第19章 幻怪(R18:月島蛍)
「山口、お会計」
「了解です月島さん!」
「日向あとよろしく」
「ッス! 了解す!」
ほら、やっぱり。
途端に冷たくなる。
会計と後片付けをアシスタントたちに任せて、自分はさっさと次の客のもとへ移動してしまうのだ。

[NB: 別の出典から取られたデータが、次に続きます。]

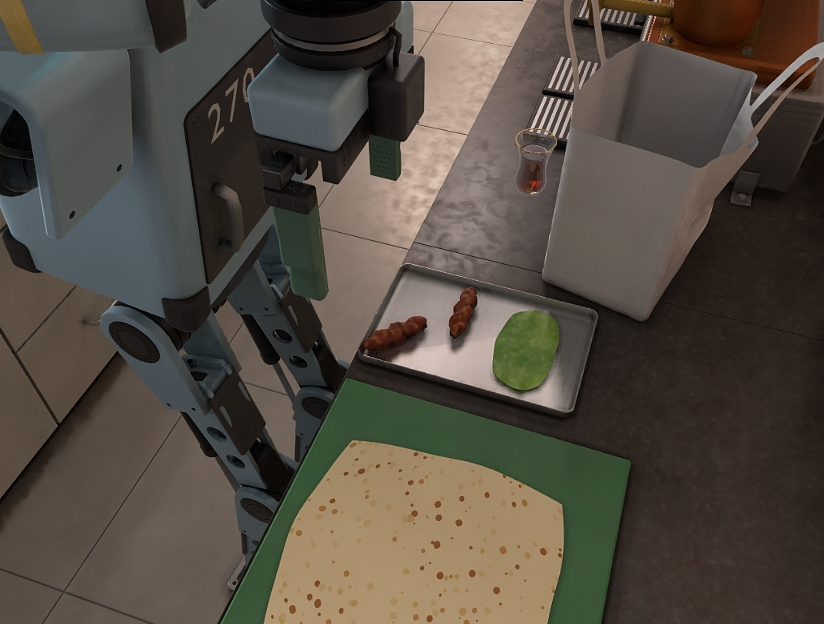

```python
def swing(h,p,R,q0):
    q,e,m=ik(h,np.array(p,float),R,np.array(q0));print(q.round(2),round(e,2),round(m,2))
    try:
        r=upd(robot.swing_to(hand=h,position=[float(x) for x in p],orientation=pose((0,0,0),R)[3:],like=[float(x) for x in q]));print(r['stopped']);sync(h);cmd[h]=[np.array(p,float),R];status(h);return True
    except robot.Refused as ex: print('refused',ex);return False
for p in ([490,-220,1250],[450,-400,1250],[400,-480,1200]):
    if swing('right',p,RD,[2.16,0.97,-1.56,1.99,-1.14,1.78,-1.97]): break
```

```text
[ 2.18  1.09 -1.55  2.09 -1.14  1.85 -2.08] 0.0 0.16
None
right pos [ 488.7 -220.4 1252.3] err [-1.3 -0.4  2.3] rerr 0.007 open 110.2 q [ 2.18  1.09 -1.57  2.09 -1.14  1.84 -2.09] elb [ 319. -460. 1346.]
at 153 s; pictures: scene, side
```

繁盛している美容室ではよく見る光景だけれど、次から次へと客に笑顔を振りまく様は、まるでホストクラブのそれである。
「──あの、すんません」
パンッと弾かれる視線。
至近距離から降ってきた声のほうを見やると、艶々の黒髪を携えた少年と目が合った。
透明度の高い双眼が、訝しげにこちらを見下ろしている。
「寝てもらってもいいスか」
「え、っ……?」
「髪、洗いたいんで」
しまった。自分の置かれた状況をすっかり忘れていた。
瞳はおろか意識すら奪われるだなんて、年端のいかぬ少女でもあるまいに。
しかも相手は初対面の男。
更には恐らく歳下の、リップサービスが非常にお上手な美容師だ。我ながら情けない。
「っそ、そうよね、ごめんなさい」
私は羞恥で頬が熱くなるのを感じながら、謝罪もそこそこに上体を倒すのだった。